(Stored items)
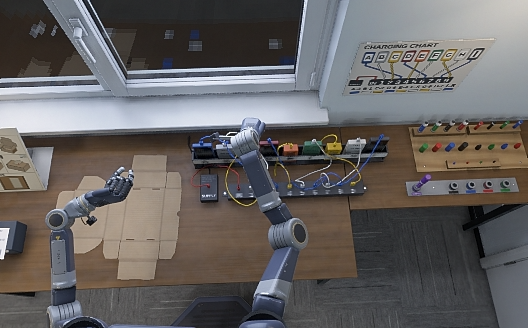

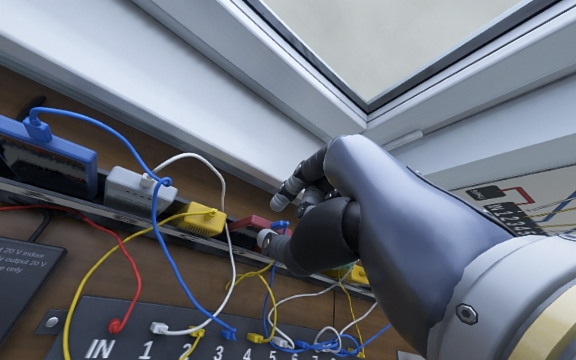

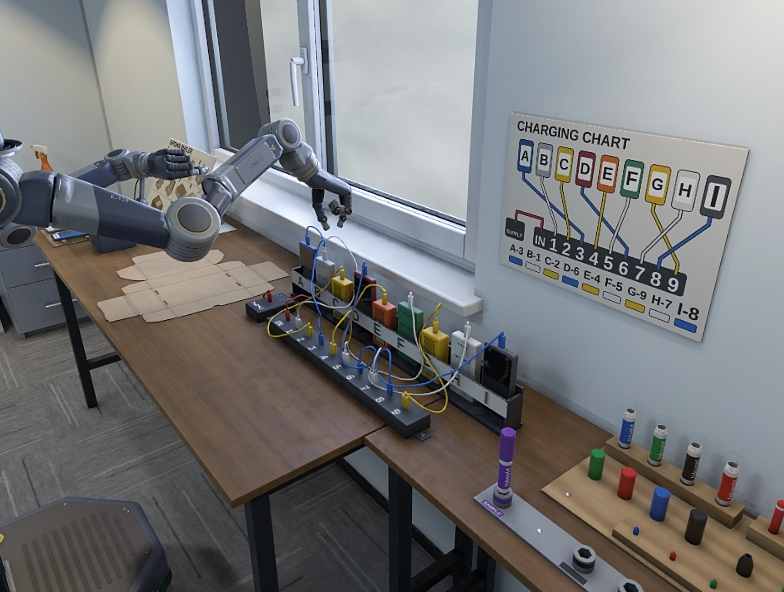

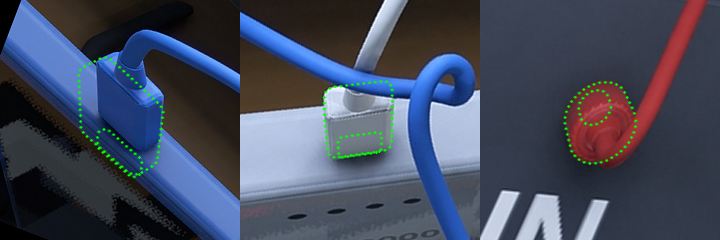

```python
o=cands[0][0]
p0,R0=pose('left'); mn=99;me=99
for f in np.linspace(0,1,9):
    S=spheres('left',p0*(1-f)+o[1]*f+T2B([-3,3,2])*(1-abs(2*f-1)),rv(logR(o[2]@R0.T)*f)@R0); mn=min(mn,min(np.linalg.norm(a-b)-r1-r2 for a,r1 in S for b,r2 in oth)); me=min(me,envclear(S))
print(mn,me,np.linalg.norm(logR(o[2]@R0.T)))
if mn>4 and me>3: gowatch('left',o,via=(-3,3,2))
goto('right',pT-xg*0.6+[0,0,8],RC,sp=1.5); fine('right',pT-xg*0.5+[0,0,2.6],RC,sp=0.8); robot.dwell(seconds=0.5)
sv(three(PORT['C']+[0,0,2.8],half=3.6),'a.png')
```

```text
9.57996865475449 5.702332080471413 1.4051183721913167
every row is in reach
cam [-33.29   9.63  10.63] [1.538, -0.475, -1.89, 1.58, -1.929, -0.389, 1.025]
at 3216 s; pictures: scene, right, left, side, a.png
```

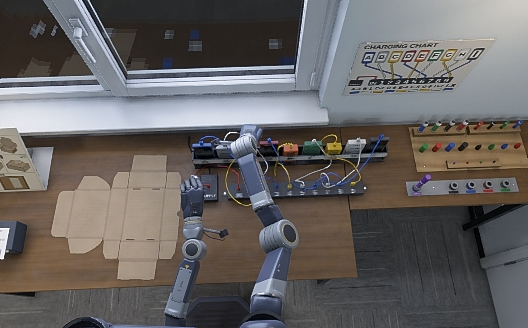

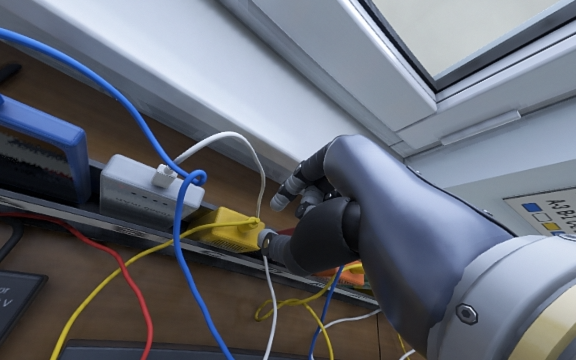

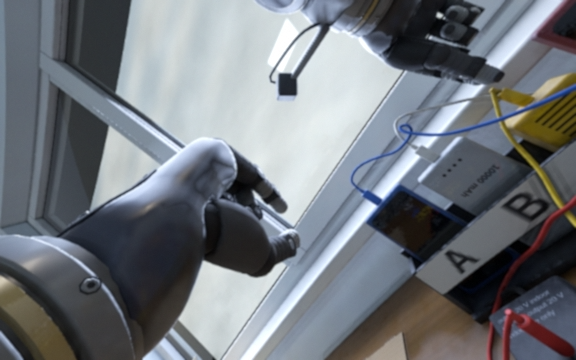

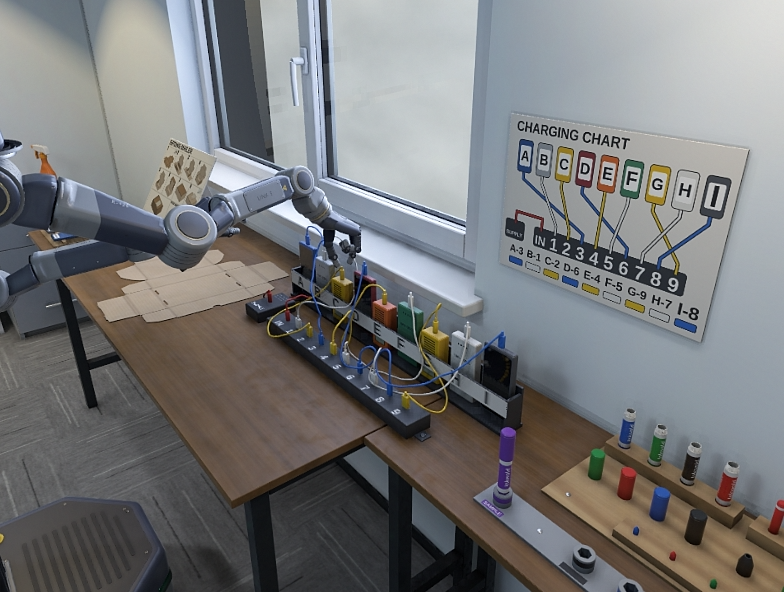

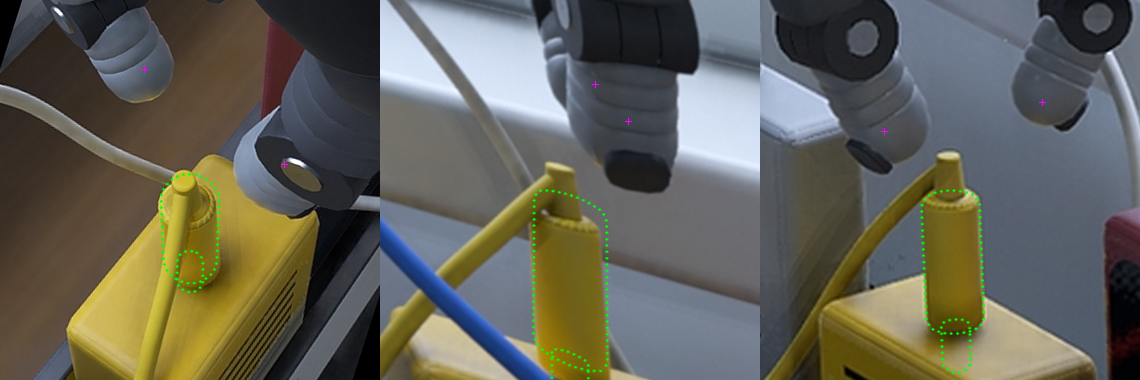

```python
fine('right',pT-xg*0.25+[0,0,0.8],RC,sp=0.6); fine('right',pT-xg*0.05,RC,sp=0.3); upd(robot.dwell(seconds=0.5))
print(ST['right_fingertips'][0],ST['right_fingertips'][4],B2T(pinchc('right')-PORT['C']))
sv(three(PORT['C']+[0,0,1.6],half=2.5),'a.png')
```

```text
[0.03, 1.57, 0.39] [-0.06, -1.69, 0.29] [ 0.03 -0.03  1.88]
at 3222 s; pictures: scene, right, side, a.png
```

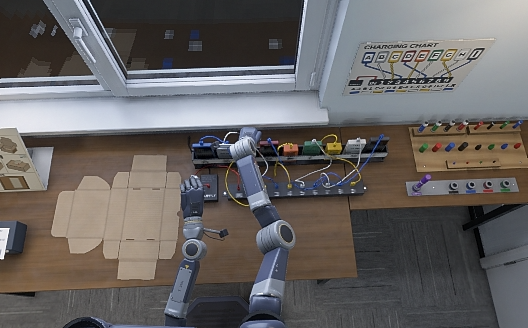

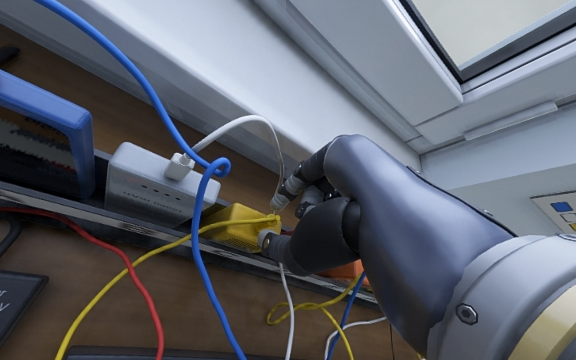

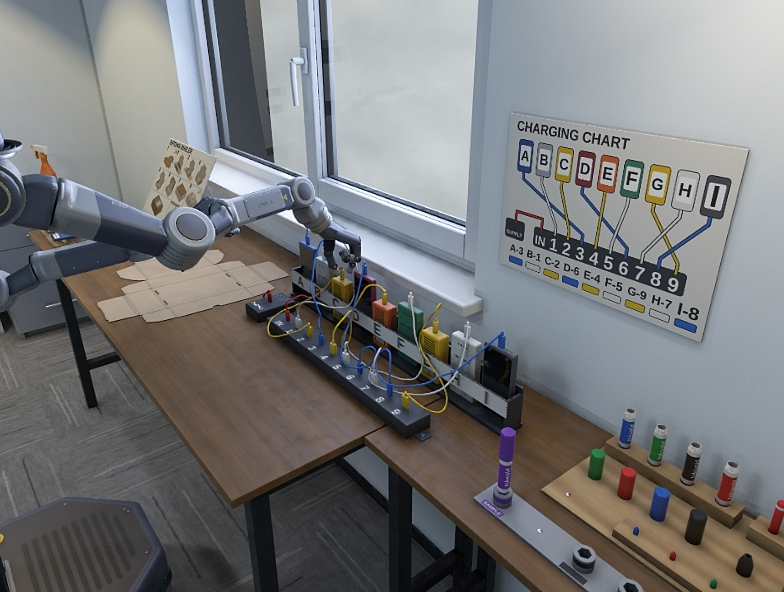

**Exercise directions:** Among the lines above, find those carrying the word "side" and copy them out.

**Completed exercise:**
at 3216 s; pictures: scene, right, left, side, a.png
at 3222 s; pictures: scene, right, side, a.png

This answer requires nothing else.